It is quite possible that after hundreds of tic-tac-toe games you wondered: what is the optimal algorithm? But if you are here, then you probably also tried to write an implementation of this game. We will go ahead and write a bot that will be impossible to beat at tic-tac-toe. Having predicted your question “why?”, We will answer: thanks to the “minimax” algorithm.

Like a professional chess player, this algorithm calculates the opponent’s actions several moves ahead – until it reaches the end of the game, be it a victory, a defeat or a draw. Once in this final state, the AI ​​will award itself a positive number of points (in our case, +10) for a win, a negative (-10) for a defeat, and a neutral (0) for a draw.

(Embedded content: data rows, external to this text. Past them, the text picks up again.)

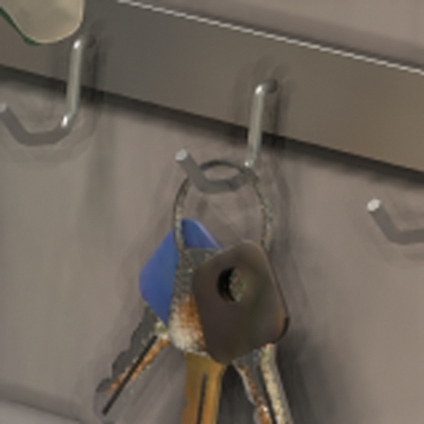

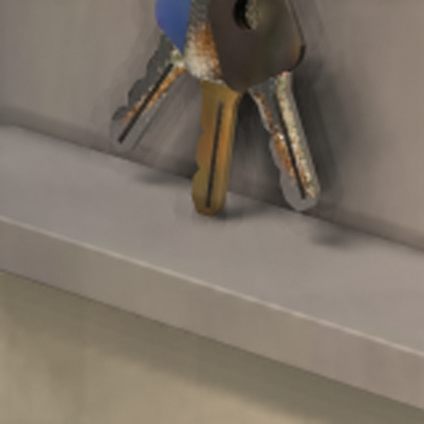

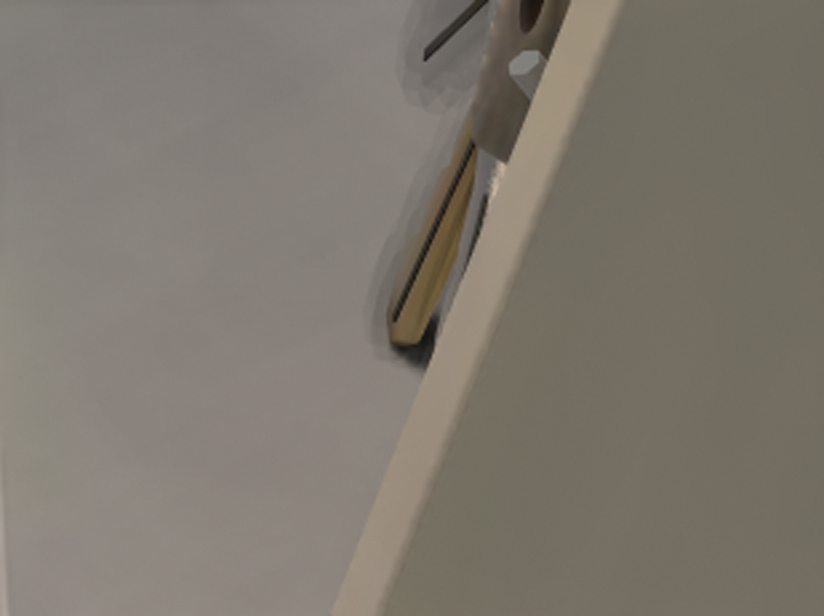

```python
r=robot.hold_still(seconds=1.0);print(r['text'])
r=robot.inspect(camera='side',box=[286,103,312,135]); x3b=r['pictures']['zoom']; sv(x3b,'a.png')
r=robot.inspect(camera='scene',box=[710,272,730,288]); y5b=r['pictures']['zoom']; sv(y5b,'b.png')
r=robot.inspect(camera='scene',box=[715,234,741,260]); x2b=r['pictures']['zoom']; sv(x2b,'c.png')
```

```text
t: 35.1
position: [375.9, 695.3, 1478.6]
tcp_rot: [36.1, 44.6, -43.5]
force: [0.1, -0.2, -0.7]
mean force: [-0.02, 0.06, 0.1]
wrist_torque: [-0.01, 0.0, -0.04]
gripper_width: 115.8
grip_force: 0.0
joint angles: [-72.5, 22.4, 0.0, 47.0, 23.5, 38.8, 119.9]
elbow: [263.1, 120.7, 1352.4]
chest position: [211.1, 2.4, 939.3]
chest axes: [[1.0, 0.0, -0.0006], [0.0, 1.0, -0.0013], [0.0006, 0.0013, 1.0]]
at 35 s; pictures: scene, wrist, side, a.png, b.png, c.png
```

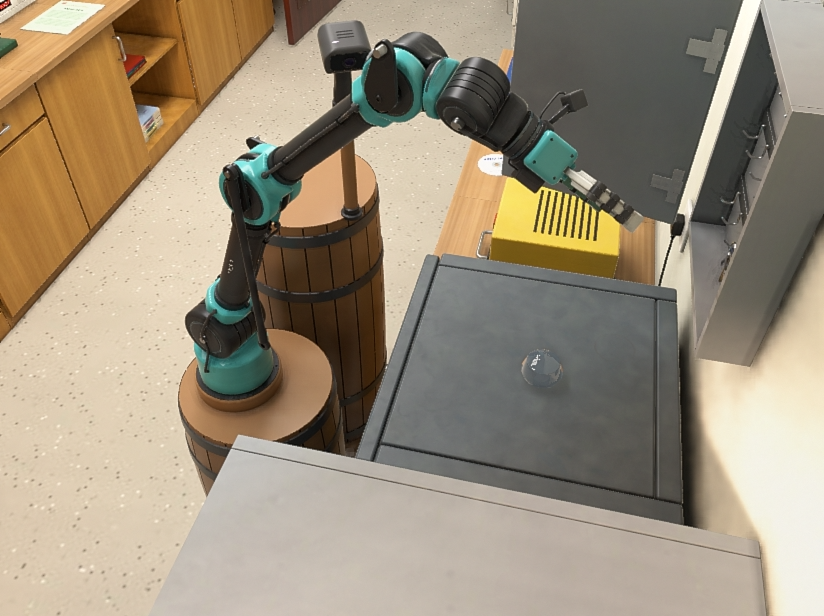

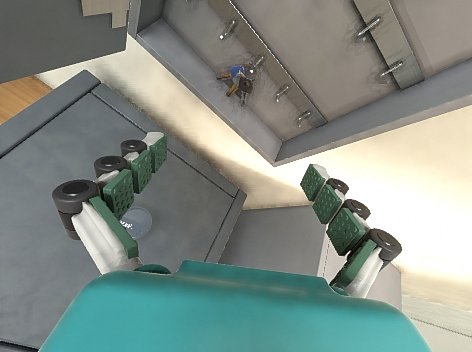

At the same time, the algorithm performs similar calculations for the player’s moves. He will choose the move with the highest score if the AI ​​is walking, and the move with the lowest score if the player is walking. Using this strategy minimax avoids defeat.

The minimax algorithm is most easily described as a recursive function that:

  • returns a value if the final state is found (+10, 0, -10),
  • goes through all empty cells on the field,
  • calls the minimax function for each of them (recursion),
  • evaluates the obtained values
  • and returns the best of them.

If you are not familiar with recursion, then you should watch this lecture from the Harvard CS50 course:

To understand how the minimax works, let’s write its implementation and simulate its behavior. We will deal with this in the next two sections.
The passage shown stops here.